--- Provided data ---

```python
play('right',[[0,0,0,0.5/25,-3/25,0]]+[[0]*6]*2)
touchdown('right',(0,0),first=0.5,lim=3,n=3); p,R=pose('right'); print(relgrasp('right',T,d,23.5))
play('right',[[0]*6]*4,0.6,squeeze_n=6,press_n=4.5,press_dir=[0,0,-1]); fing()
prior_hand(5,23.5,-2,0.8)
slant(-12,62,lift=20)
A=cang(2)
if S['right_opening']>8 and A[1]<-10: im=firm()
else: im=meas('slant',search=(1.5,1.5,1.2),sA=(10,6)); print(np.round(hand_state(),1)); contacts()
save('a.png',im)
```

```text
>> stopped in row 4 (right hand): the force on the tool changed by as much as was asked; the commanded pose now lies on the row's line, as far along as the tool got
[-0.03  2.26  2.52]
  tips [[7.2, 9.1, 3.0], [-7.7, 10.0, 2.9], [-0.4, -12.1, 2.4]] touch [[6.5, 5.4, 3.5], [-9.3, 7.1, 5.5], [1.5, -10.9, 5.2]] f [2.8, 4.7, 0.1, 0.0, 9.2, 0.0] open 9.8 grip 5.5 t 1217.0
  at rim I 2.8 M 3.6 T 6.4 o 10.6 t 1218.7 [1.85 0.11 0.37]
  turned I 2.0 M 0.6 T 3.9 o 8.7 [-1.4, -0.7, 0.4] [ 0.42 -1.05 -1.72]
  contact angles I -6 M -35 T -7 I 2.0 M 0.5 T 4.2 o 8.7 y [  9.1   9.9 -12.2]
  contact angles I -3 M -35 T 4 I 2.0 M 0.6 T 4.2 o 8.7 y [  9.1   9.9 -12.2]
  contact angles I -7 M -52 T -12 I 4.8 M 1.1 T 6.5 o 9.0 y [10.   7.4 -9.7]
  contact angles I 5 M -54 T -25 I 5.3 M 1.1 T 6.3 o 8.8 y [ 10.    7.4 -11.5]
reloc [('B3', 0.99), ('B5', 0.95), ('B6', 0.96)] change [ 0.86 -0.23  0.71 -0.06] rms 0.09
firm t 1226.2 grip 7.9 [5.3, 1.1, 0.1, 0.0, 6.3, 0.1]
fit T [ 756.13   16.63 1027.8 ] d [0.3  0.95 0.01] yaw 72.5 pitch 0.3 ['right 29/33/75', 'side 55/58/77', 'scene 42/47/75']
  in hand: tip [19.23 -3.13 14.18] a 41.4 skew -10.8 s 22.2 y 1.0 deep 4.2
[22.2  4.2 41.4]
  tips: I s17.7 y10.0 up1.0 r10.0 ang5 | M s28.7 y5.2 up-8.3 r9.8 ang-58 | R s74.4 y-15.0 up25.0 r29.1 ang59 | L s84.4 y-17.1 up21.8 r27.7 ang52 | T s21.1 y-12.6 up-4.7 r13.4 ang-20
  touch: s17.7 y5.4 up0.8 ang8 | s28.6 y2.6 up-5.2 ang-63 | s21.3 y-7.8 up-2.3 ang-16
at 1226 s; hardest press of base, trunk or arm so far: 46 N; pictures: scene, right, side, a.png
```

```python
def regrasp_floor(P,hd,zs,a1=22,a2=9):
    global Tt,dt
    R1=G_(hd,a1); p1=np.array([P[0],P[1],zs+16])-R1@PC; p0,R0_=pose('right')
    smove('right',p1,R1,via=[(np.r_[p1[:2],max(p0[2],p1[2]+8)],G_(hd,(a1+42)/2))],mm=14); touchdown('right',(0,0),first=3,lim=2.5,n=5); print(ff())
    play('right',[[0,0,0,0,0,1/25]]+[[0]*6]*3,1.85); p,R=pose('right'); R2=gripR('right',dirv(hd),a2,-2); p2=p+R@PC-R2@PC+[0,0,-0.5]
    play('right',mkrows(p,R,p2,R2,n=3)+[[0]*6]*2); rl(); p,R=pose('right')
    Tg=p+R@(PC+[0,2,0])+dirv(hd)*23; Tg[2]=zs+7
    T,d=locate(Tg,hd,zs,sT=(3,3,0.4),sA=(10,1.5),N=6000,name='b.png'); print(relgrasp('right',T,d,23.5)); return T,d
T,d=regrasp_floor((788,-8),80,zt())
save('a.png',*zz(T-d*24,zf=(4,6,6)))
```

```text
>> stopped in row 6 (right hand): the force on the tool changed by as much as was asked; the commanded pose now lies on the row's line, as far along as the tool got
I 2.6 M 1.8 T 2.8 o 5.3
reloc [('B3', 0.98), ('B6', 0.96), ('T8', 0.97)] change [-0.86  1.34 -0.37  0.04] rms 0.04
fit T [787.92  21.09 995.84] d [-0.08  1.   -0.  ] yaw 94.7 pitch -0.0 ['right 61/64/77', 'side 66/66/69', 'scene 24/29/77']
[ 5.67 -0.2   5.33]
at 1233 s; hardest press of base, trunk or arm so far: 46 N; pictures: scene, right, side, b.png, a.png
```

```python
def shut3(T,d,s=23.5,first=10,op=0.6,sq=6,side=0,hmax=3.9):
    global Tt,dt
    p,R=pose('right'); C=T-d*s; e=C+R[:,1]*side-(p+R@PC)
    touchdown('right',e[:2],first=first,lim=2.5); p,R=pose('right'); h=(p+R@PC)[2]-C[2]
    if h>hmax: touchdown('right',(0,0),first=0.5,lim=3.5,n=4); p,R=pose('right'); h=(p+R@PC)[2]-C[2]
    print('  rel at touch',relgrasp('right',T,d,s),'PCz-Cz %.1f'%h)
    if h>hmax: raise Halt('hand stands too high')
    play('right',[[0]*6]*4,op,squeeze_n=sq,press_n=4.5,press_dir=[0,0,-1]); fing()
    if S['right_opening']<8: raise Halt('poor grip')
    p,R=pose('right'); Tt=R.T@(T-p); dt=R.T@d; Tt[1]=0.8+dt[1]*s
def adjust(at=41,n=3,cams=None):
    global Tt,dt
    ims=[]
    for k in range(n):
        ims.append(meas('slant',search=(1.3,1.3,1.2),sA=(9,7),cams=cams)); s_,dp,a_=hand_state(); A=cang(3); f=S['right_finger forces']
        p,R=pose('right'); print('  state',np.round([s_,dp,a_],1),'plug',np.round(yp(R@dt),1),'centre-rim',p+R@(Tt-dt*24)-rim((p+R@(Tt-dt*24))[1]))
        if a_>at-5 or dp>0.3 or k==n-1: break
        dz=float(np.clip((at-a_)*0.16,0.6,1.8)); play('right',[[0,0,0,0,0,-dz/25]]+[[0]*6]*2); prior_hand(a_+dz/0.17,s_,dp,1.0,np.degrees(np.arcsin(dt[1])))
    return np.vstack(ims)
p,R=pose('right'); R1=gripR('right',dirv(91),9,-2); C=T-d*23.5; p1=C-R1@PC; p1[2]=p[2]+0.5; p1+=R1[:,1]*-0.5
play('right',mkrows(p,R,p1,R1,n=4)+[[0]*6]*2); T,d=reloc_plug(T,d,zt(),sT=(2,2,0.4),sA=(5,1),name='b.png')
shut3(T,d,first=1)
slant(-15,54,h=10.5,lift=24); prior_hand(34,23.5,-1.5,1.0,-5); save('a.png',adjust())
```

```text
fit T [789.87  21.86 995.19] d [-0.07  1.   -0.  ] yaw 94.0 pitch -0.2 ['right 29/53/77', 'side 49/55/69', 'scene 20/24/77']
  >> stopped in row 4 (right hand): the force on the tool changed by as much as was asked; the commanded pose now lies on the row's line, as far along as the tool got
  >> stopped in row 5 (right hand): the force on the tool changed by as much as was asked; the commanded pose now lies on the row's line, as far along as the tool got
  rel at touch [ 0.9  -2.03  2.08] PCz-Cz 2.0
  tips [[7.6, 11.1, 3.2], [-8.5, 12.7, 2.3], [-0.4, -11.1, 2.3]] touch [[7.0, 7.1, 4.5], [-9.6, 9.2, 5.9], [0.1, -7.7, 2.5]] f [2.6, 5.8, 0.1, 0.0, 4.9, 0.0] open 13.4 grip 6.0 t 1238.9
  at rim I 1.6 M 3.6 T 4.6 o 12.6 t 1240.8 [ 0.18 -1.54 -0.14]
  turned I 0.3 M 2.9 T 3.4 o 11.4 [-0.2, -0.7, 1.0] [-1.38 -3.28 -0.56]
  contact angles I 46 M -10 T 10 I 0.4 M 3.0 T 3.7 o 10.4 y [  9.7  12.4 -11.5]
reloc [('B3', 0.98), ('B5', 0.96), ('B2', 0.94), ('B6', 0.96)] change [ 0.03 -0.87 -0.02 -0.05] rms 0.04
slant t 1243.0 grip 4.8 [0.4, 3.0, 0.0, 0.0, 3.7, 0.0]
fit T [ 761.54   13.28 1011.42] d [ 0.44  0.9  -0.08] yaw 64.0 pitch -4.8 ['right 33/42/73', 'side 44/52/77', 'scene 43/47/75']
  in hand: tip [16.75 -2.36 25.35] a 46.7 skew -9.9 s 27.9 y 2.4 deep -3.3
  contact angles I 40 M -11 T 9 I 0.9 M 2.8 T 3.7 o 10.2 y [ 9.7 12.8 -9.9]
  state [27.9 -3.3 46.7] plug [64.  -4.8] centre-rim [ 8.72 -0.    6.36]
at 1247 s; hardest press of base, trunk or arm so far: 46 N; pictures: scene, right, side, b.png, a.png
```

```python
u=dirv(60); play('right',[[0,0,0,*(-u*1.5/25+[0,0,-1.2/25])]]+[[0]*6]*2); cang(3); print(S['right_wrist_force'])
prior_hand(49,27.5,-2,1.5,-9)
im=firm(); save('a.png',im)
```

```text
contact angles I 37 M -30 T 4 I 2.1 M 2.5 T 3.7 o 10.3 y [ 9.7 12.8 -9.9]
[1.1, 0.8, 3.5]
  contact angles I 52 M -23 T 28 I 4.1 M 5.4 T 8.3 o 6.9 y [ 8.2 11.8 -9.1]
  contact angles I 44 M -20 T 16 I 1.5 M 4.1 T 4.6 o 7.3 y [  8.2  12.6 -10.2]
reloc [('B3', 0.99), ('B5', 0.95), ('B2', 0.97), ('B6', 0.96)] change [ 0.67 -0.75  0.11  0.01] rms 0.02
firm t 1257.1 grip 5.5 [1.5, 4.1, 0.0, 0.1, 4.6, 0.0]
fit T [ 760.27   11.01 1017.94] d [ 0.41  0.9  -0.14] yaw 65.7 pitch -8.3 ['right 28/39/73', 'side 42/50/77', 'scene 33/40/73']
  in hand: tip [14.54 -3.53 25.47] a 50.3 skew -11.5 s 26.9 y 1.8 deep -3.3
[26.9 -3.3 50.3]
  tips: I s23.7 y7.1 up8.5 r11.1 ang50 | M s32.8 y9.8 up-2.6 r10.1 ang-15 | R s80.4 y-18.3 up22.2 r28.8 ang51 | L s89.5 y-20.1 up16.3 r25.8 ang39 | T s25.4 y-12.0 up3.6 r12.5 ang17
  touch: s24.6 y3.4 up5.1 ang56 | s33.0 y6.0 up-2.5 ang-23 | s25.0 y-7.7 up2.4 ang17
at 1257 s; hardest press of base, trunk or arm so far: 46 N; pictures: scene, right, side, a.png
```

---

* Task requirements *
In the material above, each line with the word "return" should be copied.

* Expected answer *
    T,d=locate(Tg,hd,zs,sT=(3,3,0.4),sA=(10,1.5),N=6000,name='b.png'); print(relgrasp('right',T,d,23.5)); return T,d
    return np.vstack(ims)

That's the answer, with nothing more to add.